During her most recent open house, only two people showed up and neither wrote an offer. “It’s no longer a seller’s market,” she said. “I wouldn’t necessarily call it a buyer’s market either because they don’t have a lot of power. But that’s because it’s still sinking in with sellers.”
Stubborn sellers
Lewis said sellers might have forgotten that property values can decline. And since 1997, it’s true that they have done nothing but go up. That’s when median home prices in L.A. County rose 20 percent (ending the year at $170,000), launching a meteoric rise that only now is showing signs of a stall.
During the recession of the early 1990s, Lewis remembers, it wasn’t until the foreclosures took hold that the median price of homes began falling.

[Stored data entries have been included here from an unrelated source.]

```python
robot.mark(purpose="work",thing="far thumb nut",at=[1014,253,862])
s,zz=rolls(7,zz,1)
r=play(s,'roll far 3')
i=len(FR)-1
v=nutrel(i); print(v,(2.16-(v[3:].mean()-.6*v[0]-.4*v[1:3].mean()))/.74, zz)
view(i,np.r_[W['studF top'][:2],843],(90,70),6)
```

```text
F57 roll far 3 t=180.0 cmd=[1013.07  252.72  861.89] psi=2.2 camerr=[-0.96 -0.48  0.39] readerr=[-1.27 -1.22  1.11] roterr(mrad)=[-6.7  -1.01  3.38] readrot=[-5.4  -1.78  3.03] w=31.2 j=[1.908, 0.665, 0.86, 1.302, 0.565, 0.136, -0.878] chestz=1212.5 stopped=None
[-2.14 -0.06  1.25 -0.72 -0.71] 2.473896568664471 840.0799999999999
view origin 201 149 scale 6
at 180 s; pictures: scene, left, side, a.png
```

“Last time it took foreclosures to show up as comparable sales before people stopped their insanely high pricing,” she said. “Then we had a whole decade of decreasing, decreasing, decreasing. Nothing went up.”
While the foreclosure rate has remained low during the last five months, declining home prices could put pressure on homeowners that could then reverberate through the economy.
In situations where buyers put down only 10 percent of a purchase price, a drop in a home’s value of 5 percent can make the deal insolvent, USC’s Gabriel said.
“At that point, the value of mortgage is worth more than the home,” he said.
The biggest fear is a sharp rise in interest rates, which would push up the monthly payments on adjustable rate mortgages, Gabriel said.
Buyers like Kim are already feeling the pain.
The expense of paying two mortgages is wearing on his family, he said, and he’s considering dropping the price on his condominium or possibly taking it off the market to advertise for a tenant.
“If I rent it out,” Kim said, “I can wait until the market starts up again and buyers realize the real estate market in Southern California won’t go down anytime soon.”